Archive for the ‘Uncategorized’ Category

Yesterday.

I woke up yesterday morning feeling sad. I cried and attempted to soothe myself in the the typical ways that seem to work for me. Usually, I write, draw or play music and I get the ick out.

Alas, yesterday was a bit different. I, not only had a chemo treatment, I was also going to hear the results from the latest PET scan. And that always makes me feel … sick, nauseated, nervous, sad, anxious.

At around 10am, I got a call from my oncology nurse. And she said the most lovely words a cancer patient can hear. “Your scan was clean.” CLEAN! HALLELUJAH!

However…

Chemo was still on my mind. In reality, it isn’t all that bad. It’s about a week of feeling like crap and then it’s over. Nonetheless, I was feeling anxious and my psychosomatic nausea was starting to rear its nasty head.

Hospital + smells + other people getting chemo + my natural tendency towards nausea = Healey not feeling fantastic.

By the time I met with my doctor, I was ready to go home. I asked, since my scan was clean, could we just skip the chemo this week?

Why, yes! Yes, we can!

No chemo! What?? Woo hoo!

There’s more to it than that. I am getting ready for an allogeneic stem cell transplant and because of my tendency to relapse relatively quickly, the less amount of disease I have in my body, the better. So, it depends on the donor. If the donor can be ready within the next month, then I forego anymore treatments, until the actual transplant. If the donor needs more time than that, then I will have another chemo treatment to tide me over until transplant.

The transplant is not an easy treatment. It’s going to be tough and I want as much time as possible to strengthen my body and my mind before I go into this battle. The transplant is also magical. A miracle of modern science. And I am lucky to have the option in front of me.

Thank goodness, I have such a strong support system. I say what I need and I am heard. It’s especially satisfying that I have this type of relationship with my doctor. It wasn’t always that way.

It’s been a terrible and tough year and I am so grateful for my family and my friends, who took care of me when I needed it, who held me when I was sad, who smiled when I could not and who reminded me how incredibly lucky I am. I would say, “There are no words for how I feel.” But, it is not true! I have tons of word to express.

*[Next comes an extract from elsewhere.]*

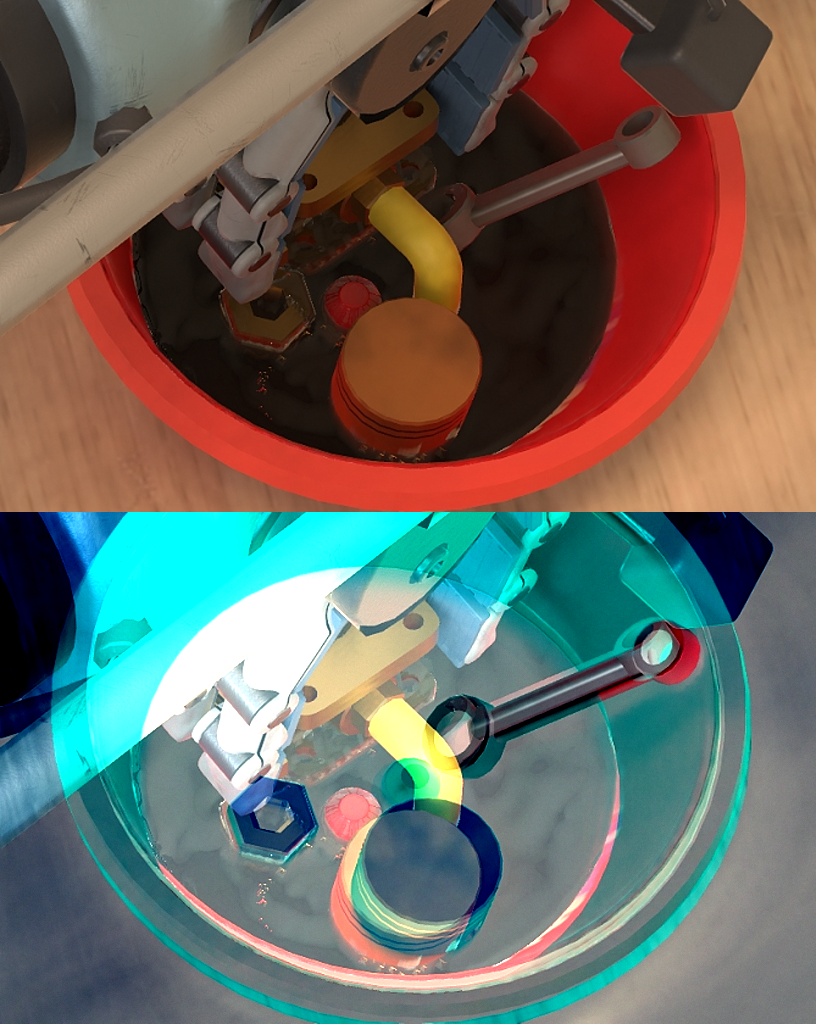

I am off to enjoy this precious week. And unlike my dear friends in the Northeast, it is sunny and beautiful over here. The perfect time of year to be out in nature. I wish I could send you all some sunshine!

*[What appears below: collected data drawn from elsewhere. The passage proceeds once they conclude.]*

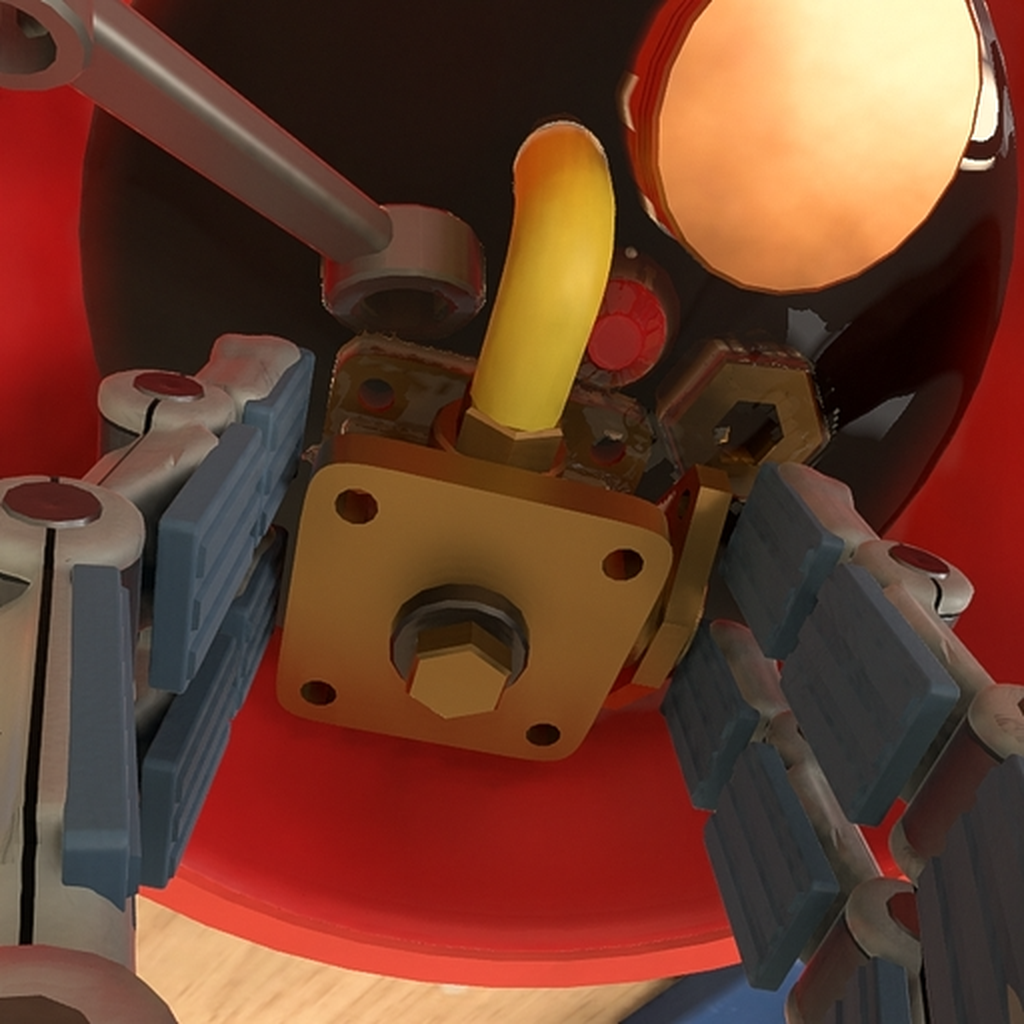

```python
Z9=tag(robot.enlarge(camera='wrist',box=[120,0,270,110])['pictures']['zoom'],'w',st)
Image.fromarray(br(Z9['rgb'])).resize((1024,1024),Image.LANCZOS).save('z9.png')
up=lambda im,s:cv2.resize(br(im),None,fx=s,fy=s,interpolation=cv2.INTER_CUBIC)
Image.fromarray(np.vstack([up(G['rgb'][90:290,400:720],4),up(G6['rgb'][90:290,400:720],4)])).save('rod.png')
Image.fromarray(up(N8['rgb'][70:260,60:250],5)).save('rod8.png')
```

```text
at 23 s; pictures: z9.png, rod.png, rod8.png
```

love and light and whatever makes you happy.

HealeyOr

photo (2)

I love musicals. I do. Seriously.

musicalcollage

When I was 7 years old, a family member bought me the record (yes, a record) of the Little Shop of Horrors soundtrack.

That was the beginning of my love for musicals. I ran around the house singing “Feed Me” and “Dentist” like it was my job.

In high school, I was cast in every musical we put on. I loved it.

My favorite musical of all time is Hair. I dream that one day I will produce and star in a modern version of this blessed love song to the 60’s. No joke. It’s on my bucket list.

I also love Rent, Les Miserables, Annie, A Chorus Line, Sweeney Todd and many, many others.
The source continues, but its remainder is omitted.